Es ist herzzerreissend! Elise Chabbey steigt nach der Zieleinfahrt vom Velo, setzt sich auf den nassen Asphalt und weint. «Je ne gagne jamais!», ruft die Genferin. Also: «Ich gewinne nie!» Die Teamkolleginnen nehmen sie in den Arm. Aber: Gibt es in diesem Moment überhaupt einen Trost?
Chabbey ist die grosse Figur der ersten Etappe, sie greift früh an, vor dem Col de La Croix. Ihr Vorsprung wird gross und grösser, er beträgt irgendwann fast drei Minuten. «Ich hatte Angst, dass wir ihr zu viel Leine gegeben haben», sagt Rad-Star Demi Vollering (27, Ho) später.
Ihre Angst ist verständlich. Und dennoch siegt Vollering letztlich. Einen Kilometer vor Ende der Schlusssteigung überholt sie Chabbey. «Es tut mir leid für Elise. Ich weiss, dass sie aus dieser Region stammt und ihr ein Sieg viel bedeutet hätte. Ich verstehe, dass sie mich momentan hasst.»
Olympiasieg ist ihr grosser Traum
Hass? Nein, dieses Gefühl verspürt Chabbey nicht. Aber eine riesige Enttäuschung. Erst zwei Profi-Siege hat sie in ihrer Karriere eingeheimst. Das ist in Anbetracht ihrer Klasse ein Witz.

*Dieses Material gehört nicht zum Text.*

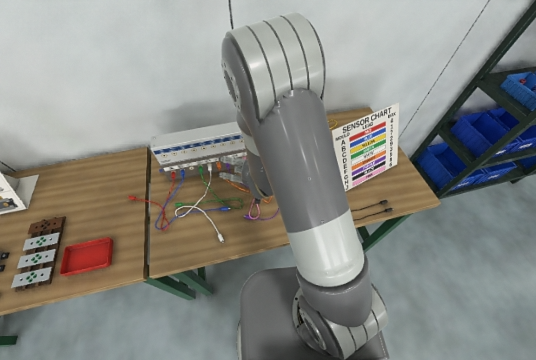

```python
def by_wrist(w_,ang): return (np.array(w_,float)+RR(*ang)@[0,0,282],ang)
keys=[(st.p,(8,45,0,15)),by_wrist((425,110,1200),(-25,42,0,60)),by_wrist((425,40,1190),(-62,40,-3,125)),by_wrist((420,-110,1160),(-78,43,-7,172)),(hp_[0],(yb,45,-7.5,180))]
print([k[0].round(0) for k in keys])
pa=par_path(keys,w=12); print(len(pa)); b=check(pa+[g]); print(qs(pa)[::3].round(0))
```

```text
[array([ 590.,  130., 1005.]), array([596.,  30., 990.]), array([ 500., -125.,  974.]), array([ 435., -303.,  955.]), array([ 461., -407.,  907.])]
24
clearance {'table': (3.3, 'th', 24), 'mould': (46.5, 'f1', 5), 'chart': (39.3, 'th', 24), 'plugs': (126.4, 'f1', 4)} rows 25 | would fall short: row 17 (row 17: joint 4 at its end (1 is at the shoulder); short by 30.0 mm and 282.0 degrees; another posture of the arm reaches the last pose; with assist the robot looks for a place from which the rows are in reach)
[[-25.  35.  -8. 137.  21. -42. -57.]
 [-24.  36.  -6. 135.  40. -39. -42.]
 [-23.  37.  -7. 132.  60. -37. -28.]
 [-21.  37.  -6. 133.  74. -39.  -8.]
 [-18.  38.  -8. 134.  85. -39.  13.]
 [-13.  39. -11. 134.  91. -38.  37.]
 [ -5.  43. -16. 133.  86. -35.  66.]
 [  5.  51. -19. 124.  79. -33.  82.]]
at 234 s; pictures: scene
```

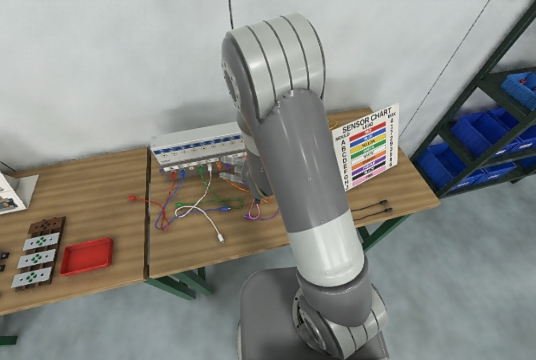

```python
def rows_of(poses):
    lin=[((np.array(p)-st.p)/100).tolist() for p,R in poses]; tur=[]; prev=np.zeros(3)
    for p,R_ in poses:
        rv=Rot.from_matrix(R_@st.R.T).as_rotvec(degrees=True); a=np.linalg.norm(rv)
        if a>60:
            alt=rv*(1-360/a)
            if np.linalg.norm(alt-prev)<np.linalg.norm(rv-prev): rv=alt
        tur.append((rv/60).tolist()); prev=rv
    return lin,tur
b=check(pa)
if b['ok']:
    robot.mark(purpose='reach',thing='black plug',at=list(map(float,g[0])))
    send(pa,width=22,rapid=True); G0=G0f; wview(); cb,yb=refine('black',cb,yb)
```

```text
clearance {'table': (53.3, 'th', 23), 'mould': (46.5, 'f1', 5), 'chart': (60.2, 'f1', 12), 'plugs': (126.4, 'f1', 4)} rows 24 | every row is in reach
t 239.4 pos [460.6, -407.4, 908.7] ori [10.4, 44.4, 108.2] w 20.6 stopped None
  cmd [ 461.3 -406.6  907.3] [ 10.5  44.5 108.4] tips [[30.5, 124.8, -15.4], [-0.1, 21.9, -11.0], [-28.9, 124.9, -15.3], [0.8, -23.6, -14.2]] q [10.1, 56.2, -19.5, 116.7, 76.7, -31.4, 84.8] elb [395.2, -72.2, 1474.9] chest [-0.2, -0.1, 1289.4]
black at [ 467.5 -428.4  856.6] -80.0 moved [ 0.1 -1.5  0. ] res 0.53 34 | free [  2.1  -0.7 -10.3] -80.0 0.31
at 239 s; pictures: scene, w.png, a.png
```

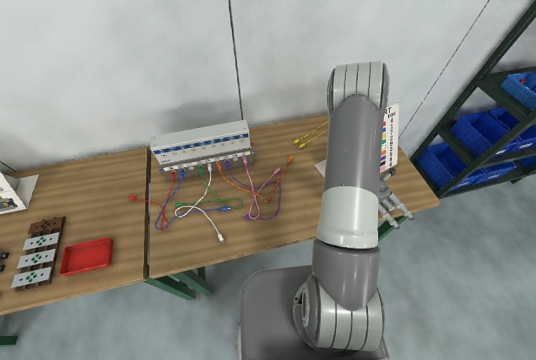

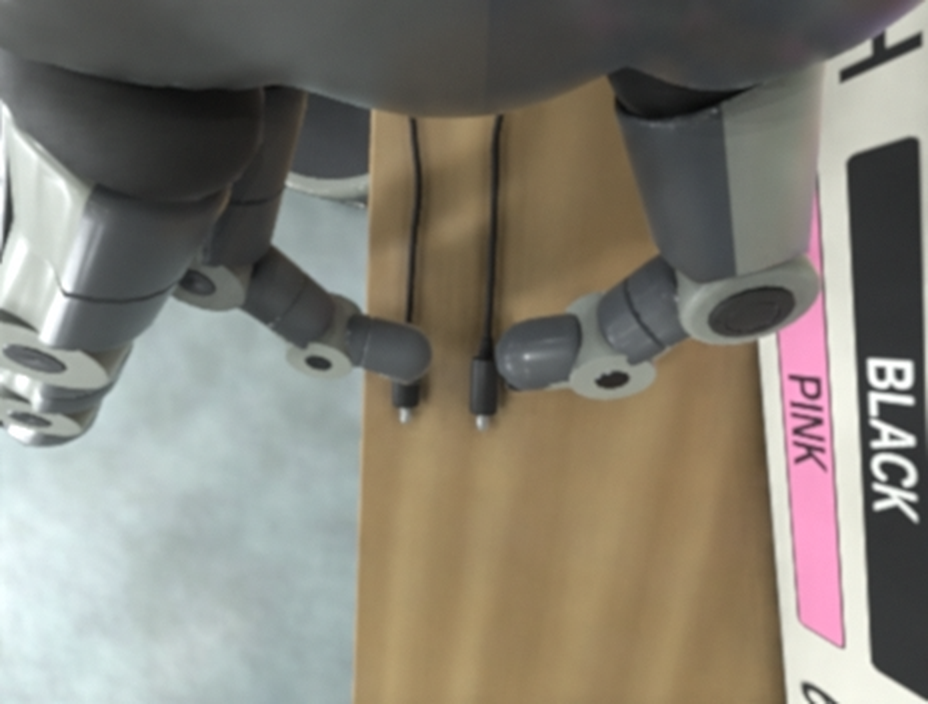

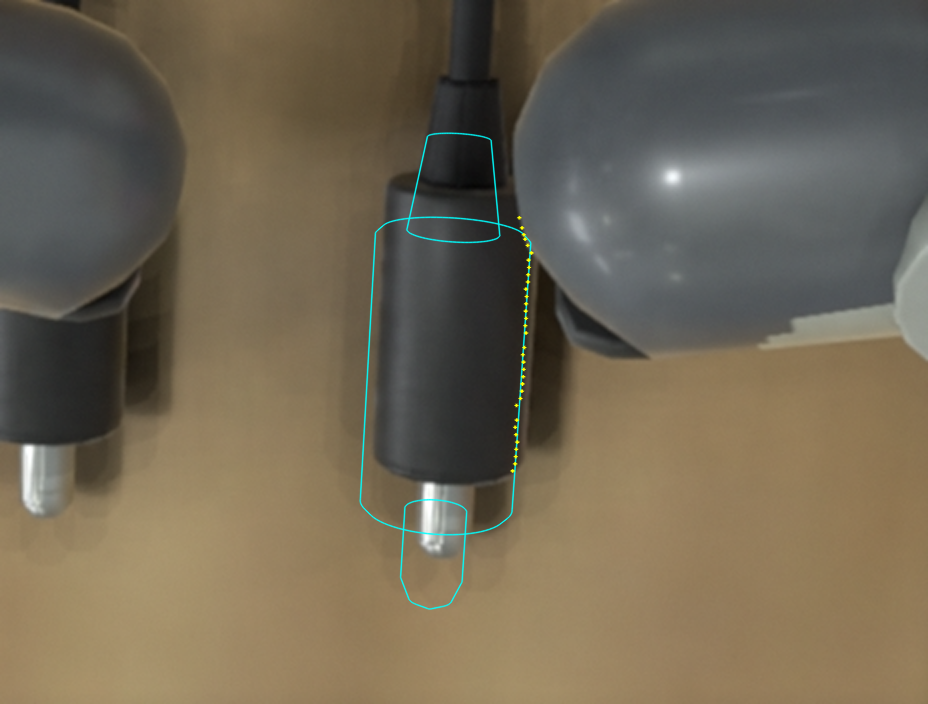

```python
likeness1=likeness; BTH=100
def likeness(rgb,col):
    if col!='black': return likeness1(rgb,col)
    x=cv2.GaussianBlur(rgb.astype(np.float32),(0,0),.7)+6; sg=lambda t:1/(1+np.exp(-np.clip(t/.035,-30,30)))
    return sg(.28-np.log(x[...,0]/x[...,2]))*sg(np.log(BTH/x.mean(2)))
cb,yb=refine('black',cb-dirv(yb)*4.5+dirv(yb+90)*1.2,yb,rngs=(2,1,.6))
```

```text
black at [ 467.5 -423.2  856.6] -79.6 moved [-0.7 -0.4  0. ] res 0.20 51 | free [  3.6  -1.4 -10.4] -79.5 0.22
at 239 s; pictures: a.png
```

Denn: Chabbey liegt in der Weltrangliste auf Platz 13 und fährt regelmässig Top-Platzierungen heraus. «Aber es fehlt halt etwas, um auch mal zu gewinnen», räumt sie ein.
Mehr zur Tour de Suisse
Schafft sie es in Paris? Die Sommerspiele sind ihr grosses Ziel. Speziell: Chabbey war bereits 2012 in London als Olympionikin unterwegs – im Kanu. «Gewinne ich in Paris, ist mir egal, wenn ich sonst keinen Sieg mehr hole», sagt sie schmunzelnd.